Chegamos aqui a um tema que é matéria de discussão há décadas e que não se chega a um consenso, onde cada tendência quer ter a palavra final na definição da forma de abordagem da doença. O que não se entende é que, independente do modelo adotado, este só terá efetividade após um diagnóstico amplo e preciso que defina o recurso mais apropriado pelas características do paciente e as do tratamento. De todas as formas, acreditamos que a atualização científica é de extrema importância e é o que atualmente norteia nossas atitudes terapêuticas.

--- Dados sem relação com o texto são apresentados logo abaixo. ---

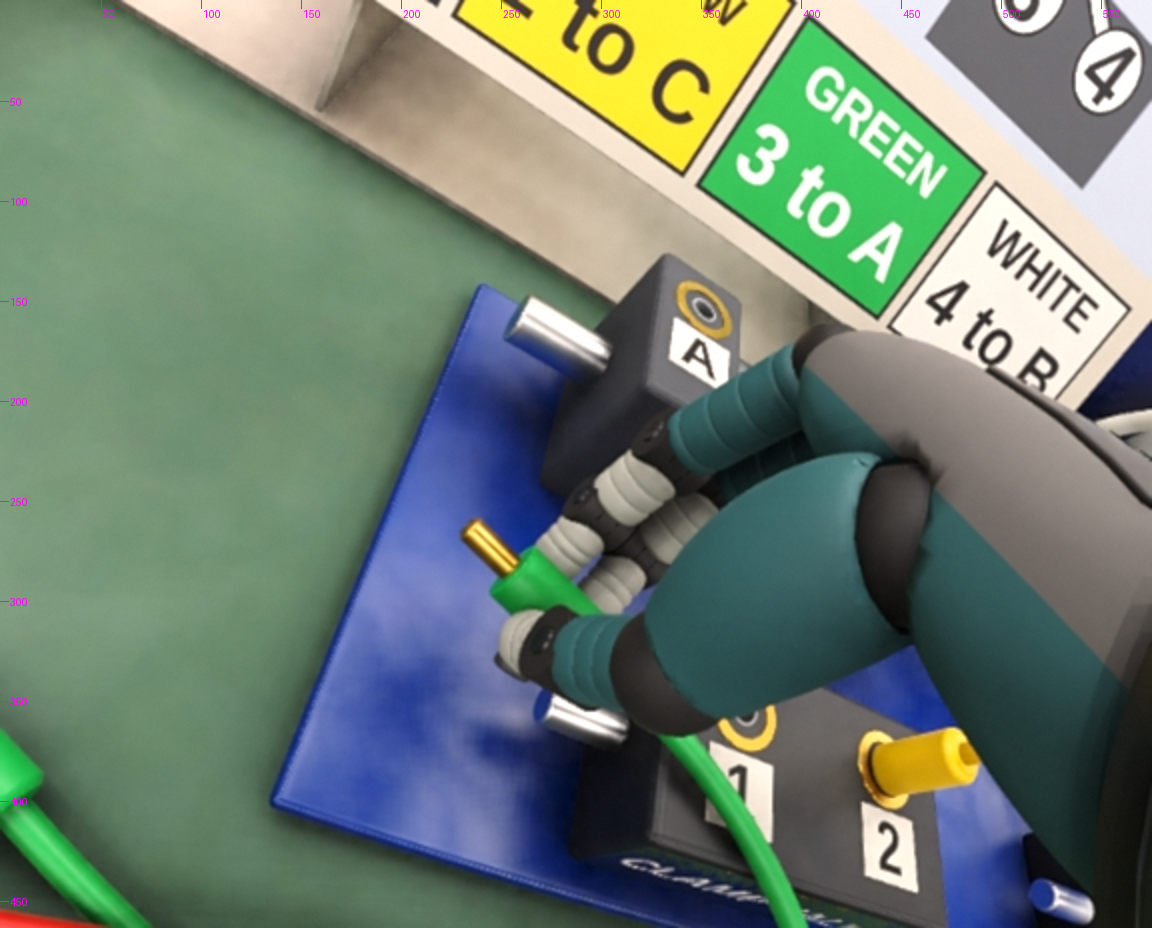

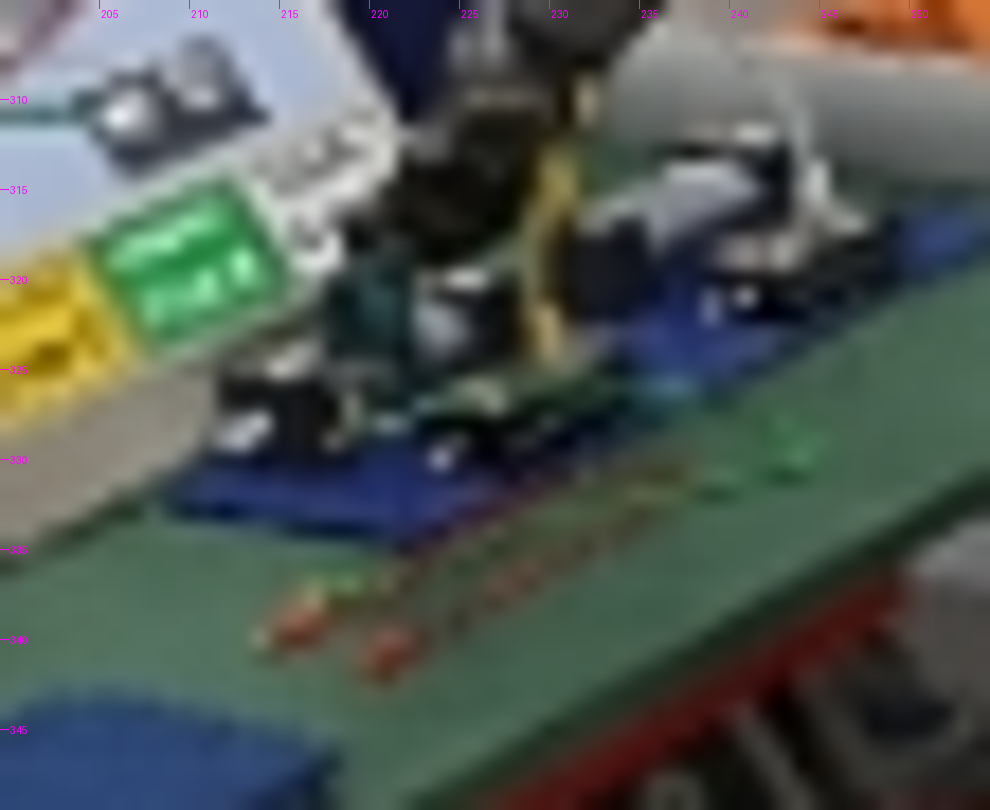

Para complicar mais o nosso trabalho, a legislação que se aplica ao tratamento dos dependentes químicos é confusa, ambivalente e pelo fato de ser regionalizada, há diferentes interpretações segundo quem a aplica. Recentemente confirmou-se a possibilidade de realizar internações involuntárias, que apesar de ser combatida por alguns setores, atinge principalmente àqueles que perderam a possibilidade de optar, já que estabeleceram uma relação com a droga que se transformou numa prioridade insubstituível e não possuem elementos cerebrais que lhes permita manter a sua autopreservação. Mesmo assim a regionalização das normas traz uma enorme incerteza do que pode ou não pode ser feito desde o ponto de vista terapêutico e isto requer em nossa especialidade um trabalho extra, visando a não transgredir tecnicamente o tratamento, mesmo sendo as medidas médicas e bem intencionadas, respeitando o “matching” interativo as que deveriam indicar o tipo de intervenção. Não esqueçamos que se trata de uma doença.
Talvez o que defina nossas dificuldades no trabalho, seja um reflexo das características da adicção. Parece que os sinais e valores estão trocados. É como se na nossa calculadora invertêssemos a tecla de mais com a de menos. As contas derivadas desse aparelho dariam como resultado: 2+2=0 e 2-2=4.
Espero o dia em que nosso trabalho seja mais tranquilo e reconhecido com colaboração e respeito de todos os implicados.